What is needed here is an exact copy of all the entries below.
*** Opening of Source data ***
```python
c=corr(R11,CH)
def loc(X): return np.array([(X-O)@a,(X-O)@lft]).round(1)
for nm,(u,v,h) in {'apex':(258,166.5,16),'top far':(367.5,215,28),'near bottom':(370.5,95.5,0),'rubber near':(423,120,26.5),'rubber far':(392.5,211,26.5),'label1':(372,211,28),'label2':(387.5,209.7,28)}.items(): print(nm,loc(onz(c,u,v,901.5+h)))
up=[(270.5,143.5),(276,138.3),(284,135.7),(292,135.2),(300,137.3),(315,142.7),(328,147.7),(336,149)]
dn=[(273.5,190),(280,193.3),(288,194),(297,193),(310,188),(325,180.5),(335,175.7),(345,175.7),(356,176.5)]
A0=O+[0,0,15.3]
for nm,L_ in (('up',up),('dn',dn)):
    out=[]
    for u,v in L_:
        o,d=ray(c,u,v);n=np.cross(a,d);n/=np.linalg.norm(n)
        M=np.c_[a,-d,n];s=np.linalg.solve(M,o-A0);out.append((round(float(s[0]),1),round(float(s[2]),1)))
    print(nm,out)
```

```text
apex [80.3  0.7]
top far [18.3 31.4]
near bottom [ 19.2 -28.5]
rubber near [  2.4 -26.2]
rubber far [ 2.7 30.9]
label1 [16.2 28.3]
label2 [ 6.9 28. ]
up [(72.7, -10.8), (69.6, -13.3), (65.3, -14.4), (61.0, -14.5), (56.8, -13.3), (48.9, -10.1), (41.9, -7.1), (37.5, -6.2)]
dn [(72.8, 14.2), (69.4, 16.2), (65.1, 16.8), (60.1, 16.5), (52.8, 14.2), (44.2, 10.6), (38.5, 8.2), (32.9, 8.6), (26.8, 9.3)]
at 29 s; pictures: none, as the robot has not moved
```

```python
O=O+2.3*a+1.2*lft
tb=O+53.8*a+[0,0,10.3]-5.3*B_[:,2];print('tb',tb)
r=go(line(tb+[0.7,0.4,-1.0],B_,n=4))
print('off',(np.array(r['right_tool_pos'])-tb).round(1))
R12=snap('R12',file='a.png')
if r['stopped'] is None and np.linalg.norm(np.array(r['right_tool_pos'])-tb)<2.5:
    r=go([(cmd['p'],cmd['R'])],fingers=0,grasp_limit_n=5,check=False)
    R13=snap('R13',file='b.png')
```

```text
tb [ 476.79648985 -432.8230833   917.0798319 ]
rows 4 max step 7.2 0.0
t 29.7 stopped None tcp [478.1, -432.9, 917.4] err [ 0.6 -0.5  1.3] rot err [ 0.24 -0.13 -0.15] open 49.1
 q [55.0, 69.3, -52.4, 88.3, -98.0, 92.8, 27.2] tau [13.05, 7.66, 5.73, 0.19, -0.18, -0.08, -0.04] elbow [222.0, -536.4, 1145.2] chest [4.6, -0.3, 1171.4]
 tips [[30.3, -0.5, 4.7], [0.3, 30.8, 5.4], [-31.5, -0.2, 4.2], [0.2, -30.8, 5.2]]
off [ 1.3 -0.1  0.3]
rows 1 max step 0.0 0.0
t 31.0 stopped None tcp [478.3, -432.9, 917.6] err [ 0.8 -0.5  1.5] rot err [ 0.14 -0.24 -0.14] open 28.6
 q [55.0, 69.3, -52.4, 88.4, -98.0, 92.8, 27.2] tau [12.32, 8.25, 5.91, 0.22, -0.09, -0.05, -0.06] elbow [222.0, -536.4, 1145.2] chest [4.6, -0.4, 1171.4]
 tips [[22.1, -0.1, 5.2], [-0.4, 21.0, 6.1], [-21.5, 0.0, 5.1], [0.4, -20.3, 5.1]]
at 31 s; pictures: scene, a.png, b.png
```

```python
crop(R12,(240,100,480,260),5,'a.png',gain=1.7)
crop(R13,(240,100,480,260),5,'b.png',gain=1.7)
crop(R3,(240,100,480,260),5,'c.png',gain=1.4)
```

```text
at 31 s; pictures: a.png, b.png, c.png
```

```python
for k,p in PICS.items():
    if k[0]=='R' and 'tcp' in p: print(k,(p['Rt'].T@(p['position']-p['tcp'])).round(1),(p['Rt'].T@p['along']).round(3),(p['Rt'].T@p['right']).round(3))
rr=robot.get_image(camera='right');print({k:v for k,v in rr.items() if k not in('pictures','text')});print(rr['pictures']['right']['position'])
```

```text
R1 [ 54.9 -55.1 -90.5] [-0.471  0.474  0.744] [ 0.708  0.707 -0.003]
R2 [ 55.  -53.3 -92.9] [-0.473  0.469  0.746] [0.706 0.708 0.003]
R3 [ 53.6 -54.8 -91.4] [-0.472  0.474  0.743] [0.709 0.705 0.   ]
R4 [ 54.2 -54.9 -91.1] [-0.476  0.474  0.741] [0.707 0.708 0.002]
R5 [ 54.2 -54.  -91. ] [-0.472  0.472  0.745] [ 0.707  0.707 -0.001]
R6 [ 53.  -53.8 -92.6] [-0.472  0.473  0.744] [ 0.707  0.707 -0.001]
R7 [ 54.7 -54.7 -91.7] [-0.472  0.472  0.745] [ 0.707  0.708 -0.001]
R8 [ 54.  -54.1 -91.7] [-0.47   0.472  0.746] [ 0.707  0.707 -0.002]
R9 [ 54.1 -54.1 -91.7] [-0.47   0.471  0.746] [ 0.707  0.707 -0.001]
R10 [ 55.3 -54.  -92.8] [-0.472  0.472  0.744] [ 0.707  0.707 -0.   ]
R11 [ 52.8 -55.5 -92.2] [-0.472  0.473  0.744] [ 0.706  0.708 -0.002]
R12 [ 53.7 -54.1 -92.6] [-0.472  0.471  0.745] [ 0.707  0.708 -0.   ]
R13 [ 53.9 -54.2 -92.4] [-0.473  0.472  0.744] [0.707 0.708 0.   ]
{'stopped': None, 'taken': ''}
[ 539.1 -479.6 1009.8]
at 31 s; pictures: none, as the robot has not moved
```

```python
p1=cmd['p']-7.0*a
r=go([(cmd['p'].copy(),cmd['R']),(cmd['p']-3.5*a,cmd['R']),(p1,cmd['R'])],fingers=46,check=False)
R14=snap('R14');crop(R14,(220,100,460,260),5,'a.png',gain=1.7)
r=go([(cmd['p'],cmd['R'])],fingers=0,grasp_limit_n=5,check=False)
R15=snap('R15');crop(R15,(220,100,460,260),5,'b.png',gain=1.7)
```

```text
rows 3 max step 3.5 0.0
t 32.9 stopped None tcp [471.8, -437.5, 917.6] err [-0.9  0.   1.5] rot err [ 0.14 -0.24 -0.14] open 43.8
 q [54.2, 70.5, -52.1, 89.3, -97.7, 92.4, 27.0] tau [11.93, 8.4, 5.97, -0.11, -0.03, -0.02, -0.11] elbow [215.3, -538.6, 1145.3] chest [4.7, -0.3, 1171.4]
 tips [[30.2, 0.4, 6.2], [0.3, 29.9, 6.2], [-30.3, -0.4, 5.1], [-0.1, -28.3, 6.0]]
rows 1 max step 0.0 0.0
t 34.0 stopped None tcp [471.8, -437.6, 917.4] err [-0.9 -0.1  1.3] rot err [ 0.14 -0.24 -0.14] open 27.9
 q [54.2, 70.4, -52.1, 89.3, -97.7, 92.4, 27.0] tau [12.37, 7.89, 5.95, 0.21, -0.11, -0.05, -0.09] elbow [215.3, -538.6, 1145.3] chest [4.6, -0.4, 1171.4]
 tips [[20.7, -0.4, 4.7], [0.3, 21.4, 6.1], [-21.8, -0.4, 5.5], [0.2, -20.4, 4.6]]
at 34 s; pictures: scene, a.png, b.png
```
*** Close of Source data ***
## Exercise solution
```python
c=corr(R11,CH)
def loc(X): return np.array([(X-O)@a,(X-O)@lft]).round(1)
for nm,(u,v,h) in {'apex':(258,166.5,16),'top far':(367.5,215,28),'near bottom':(370.5,95.5,0),'rubber near':(423,120,26.5),'rubber far':(392.5,211,26.5),'label1':(372,211,28),'label2':(387.5,209.7,28)}.items(): print(nm,loc(onz(c,u,v,901.5+h)))
up=[(270.5,143.5),(276,138.3),(284,135.7),(292,135.2),(300,137.3),(315,142.7),(328,147.7),(336,149)]
dn=[(273.5,190),(280,193.3),(288,194),(297,193),(310,188),(325,180.5),(335,175.7),(345,175.7),(356,176.5)]
A0=O+[0,0,15.3]
for nm,L_ in (('up',up),('dn',dn)):
    out=[]
    for u,v in L_:
        o,d=ray(c,u,v);n=np.cross(a,d);n/=np.linalg.norm(n)
        M=np.c_[a,-d,n];s=np.linalg.solve(M,o-A0);out.append((round(float(s[0]),1),round(float(s[2]),1)))
    print(nm,out)
```

```text
apex [80.3  0.7]
top far [18.3 31.4]
near bottom [ 19.2 -28.5]
rubber near [  2.4 -26.2]
rubber far [ 2.7 30.9]
label1 [16.2 28.3]
label2 [ 6.9 28. ]
up [(72.7, -10.8), (69.6, -13.3), (65.3, -14.4), (61.0, -14.5), (56.8, -13.3), (48.9, -10.1), (41.9, -7.1), (37.5, -6.2)]
dn [(72.8, 14.2), (69.4, 16.2), (65.1, 16.8), (60.1, 16.5), (52.8, 14.2), (44.2, 10.6), (38.5, 8.2), (32.9, 8.6), (26.8, 9.3)]
at 29 s; pictures: none, as the robot has not moved
```

```python
O=O+2.3*a+1.2*lft
tb=O+53.8*a+[0,0,10.3]-5.3*B_[:,2];print('tb',tb)
r=go(line(tb+[0.7,0.4,-1.0],B_,n=4))
print('off',(np.array(r['right_tool_pos'])-tb).round(1))
R12=snap('R12',file='a.png')
if r['stopped'] is None and np.linalg.norm(np.array(r['right_tool_pos'])-tb)<2.5:
    r=go([(cmd['p'],cmd['R'])],fingers=0,grasp_limit_n=5,check=False)
    R13=snap('R13',file='b.png')
```

```text
tb [ 476.79648985 -432.8230833   917.0798319 ]
rows 4 max step 7.2 0.0
t 29.7 stopped None tcp [478.1, -432.9, 917.4] err [ 0.6 -0.5  1.3] rot err [ 0.24 -0.13 -0.15] open 49.1
 q [55.0, 69.3, -52.4, 88.3, -98.0, 92.8, 27.2] tau [13.05, 7.66, 5.73, 0.19, -0.18, -0.08, -0.04] elbow [222.0, -536.4, 1145.2] chest [4.6, -0.3, 1171.4]
 tips [[30.3, -0.5, 4.7], [0.3, 30.8, 5.4], [-31.5, -0.2, 4.2], [0.2, -30.8, 5.2]]
off [ 1.3 -0.1  0.3]
rows 1 max step 0.0 0.0
t 31.0 stopped None tcp [478.3, -432.9, 917.6] err [ 0.8 -0.5  1.5] rot err [ 0.14 -0.24 -0.14] open 28.6
 q [55.0, 69.3, -52.4, 88.4, -98.0, 92.8, 27.2] tau [12.32, 8.25, 5.91, 0.22, -0.09, -0.05, -0.06] elbow [222.0, -536.4, 1145.2] chest [4.6, -0.4, 1171.4]
 tips [[22.1, -0.1, 5.2], [-0.4, 21.0, 6.1], [-21.5, 0.0, 5.1], [0.4, -20.3, 5.1]]
at 31 s; pictures: scene, a.png, b.png
```

```python
crop(R12,(240,100,480,260),5,'a.png',gain=1.7)
crop(R13,(240,100,480,260),5,'b.png',gain=1.7)
crop(R3,(240,100,480,260),5,'c.png',gain=1.4)
```

```text
at 31 s; pictures: a.png, b.png, c.png
```

```python
for k,p in PICS.items():
    if k[0]=='R' and 'tcp' in p: print(k,(p['Rt'].T@(p['position']-p['tcp'])).round(1),(p['Rt'].T@p['along']).round(3),(p['Rt'].T@p['right']).round(3))
rr=robot.get_image(camera='right');print({k:v for k,v in rr.items() if k not in('pictures','text')});print(rr['pictures']['right']['position'])
```

```text
R1 [ 54.9 -55.1 -90.5] [-0.471  0.474  0.744] [ 0.708  0.707 -0.003]
R2 [ 55.  -53.3 -92.9] [-0.473  0.469  0.746] [0.706 0.708 0.003]
R3 [ 53.6 -54.8 -91.4] [-0.472  0.474  0.743] [0.709 0.705 0.   ]
R4 [ 54.2 -54.9 -91.1] [-0.476  0.474  0.741] [0.707 0.708 0.002]
R5 [ 54.2 -54.  -91. ] [-0.472  0.472  0.745] [ 0.707  0.707 -0.001]
R6 [ 53.  -53.8 -92.6] [-0.472  0.473  0.744] [ 0.707  0.707 -0.001]
R7 [ 54.7 -54.7 -91.7] [-0.472  0.472  0.745] [ 0.707  0.708 -0.001]
R8 [ 54.  -54.1 -91.7] [-0.47   0.472  0.746] [ 0.707  0.707 -0.002]
R9 [ 54.1 -54.1 -91.7] [-0.47   0.471  0.746] [ 0.707  0.707 -0.001]
R10 [ 55.3 -54.  -92.8] [-0.472  0.472  0.744] [ 0.707  0.707 -0.   ]
R11 [ 52.8 -55.5 -92.2] [-0.472  0.473  0.744] [ 0.706  0.708 -0.002]
R12 [ 53.7 -54.1 -92.6] [-0.472  0.471  0.745] [ 0.707  0.708 -0.   ]
R13 [ 53.9 -54.2 -92.4] [-0.473  0.472  0.744] [0.707 0.708 0.   ]
{'stopped': None, 'taken': ''}
[ 539.1 -479.6 1009.8]
at 31 s; pictures: none, as the robot has not moved
```

```python
p1=cmd['p']-7.0*a
r=go([(cmd['p'].copy(),cmd['R']),(cmd['p']-3.5*a,cmd['R']),(p1,cmd['R'])],fingers=46,check=False)
R14=snap('R14');crop(R14,(220,100,460,260),5,'a.png',gain=1.7)
r=go([(cmd['p'],cmd['R'])],fingers=0,grasp_limit_n=5,check=False)
R15=snap('R15');crop(R15,(220,100,460,260),5,'b.png',gain=1.7)
```

```text
rows 3 max step 3.5 0.0
t 32.9 stopped None tcp [471.8, -437.5, 917.6] err [-0.9  0.   1.5] rot err [ 0.14 -0.24 -0.14] open 43.8
 q [54.2, 70.5, -52.1, 89.3, -97.7, 92.4, 27.0] tau [11.93, 8.4, 5.97, -0.11, -0.03, -0.02, -0.11] elbow [215.3, -538.6, 1145.3] chest [4.7, -0.3, 1171.4]
 tips [[30.2, 0.4, 6.2], [0.3, 29.9, 6.2], [-30.3, -0.4, 5.1], [-0.1, -28.3, 6.0]]
rows 1 max step 0.0 0.0
t 34.0 stopped None tcp [471.8, -437.6, 917.4] err [-0.9 -0.1  1.3] rot err [ 0.14 -0.24 -0.14] open 27.9
 q [54.2, 70.4, -52.1, 89.3, -97.7, 92.4, 27.0] tau [12.37, 7.89, 5.95, 0.21, -0.11, -0.05, -0.09] elbow [215.3, -538.6, 1145.3] chest [4.6, -0.4, 1171.4]
 tips [[20.7, -0.4, 4.7], [0.3, 21.4, 6.1], [-21.8, -0.4, 5.5], [0.2, -20.4, 4.6]]
at 34 s; pictures: scene, a.png, b.png
```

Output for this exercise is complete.